A crise sanitária provocada pela pandemia da Covid-19 não afetou apenas a saúde, mas teve reverberações econômicas, sociais e políticas. Em termos genéricos, crise pode ser compreendida como o momento em que o capitalismo e o Estado burguês, mostram-se incapazes de garantir o mínimo de coesão social e, deste modo, manter o seu controle sobre o conjunto da sociedade. Em uma crise, as relações econômicas, sociais e políticas existentes já não oferecem as repostas que o conjunto dos seres humanos necessita. Abre-se assim, um período de transformações, o que exige reflexão e ação para a superação deste momento e a edificação de um novo modo de vida, de uma nova sociedade.

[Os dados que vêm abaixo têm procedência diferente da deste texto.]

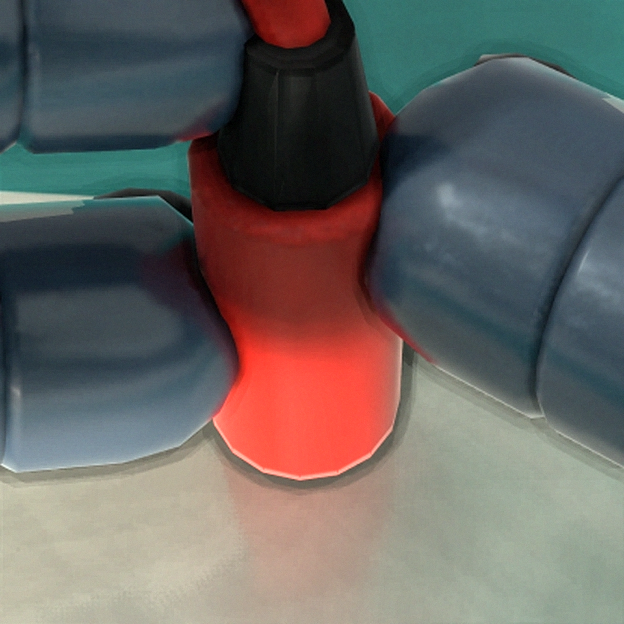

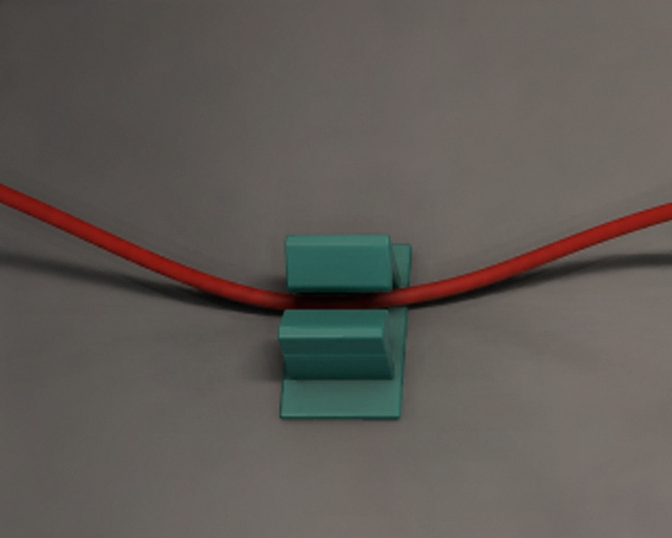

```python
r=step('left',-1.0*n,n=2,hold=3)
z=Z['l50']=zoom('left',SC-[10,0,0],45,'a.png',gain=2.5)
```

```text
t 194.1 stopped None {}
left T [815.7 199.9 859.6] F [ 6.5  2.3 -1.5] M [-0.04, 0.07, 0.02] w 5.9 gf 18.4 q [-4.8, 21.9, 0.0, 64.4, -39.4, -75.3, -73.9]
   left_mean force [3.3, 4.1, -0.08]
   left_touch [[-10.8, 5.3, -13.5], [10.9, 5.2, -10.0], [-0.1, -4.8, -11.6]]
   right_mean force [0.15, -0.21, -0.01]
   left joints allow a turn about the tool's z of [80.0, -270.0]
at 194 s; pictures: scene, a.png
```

Abaixo são apresentados cinco apontamentos sobre diferentes dimensões da crise.
1- Apontamento econômico
A economia, em termos gerais, deve ser entendida como os seres humanos organizam a produção e a reprodução da vida. Marx, em uma célebre frase, afirmava:
“(…) se a classe operária tudo produz, a ela tudo pertence”.

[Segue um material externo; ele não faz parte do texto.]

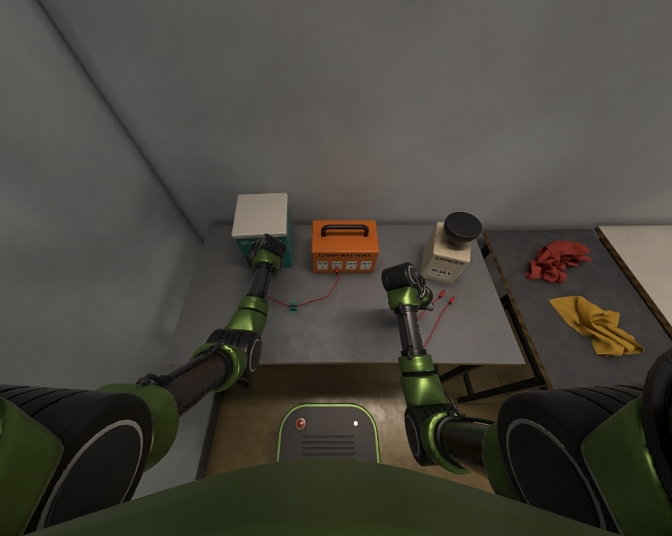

Esta frase é evidentemente correta do ponto de vista genérico, porém sob o capitalismo, como o próprio Marx também assinalou, não é exatamente isto que ocorre. Basta observar alguns dados sobre a situação da burguesia e da classe trabalhadora no mundo. Segundo dados da OXFAN, 2.153 bilionários possuem mais riqueza que 4,6 bilhões de pessoas, ou cerca de 60% da população mundial. Isso significa que sob o capitalismo o que ocorre é acumulação de riqueza em um polo e de miséria em outro. Isso também pode ser observado na política econômica desenvolvida pelo governo federal diante da pandemia de coronavírus. Aos trabalhadores que formam a maioria da sociedade e são os responsáveis pela produção, o governo federal liberou um auxílio emergencial ínfimo de R$ 600,00. Um valor que não atinge aquilo que é definido pelo próprio Estado como o valor mínimo para a sobrevivência, o chamado salário mínimo.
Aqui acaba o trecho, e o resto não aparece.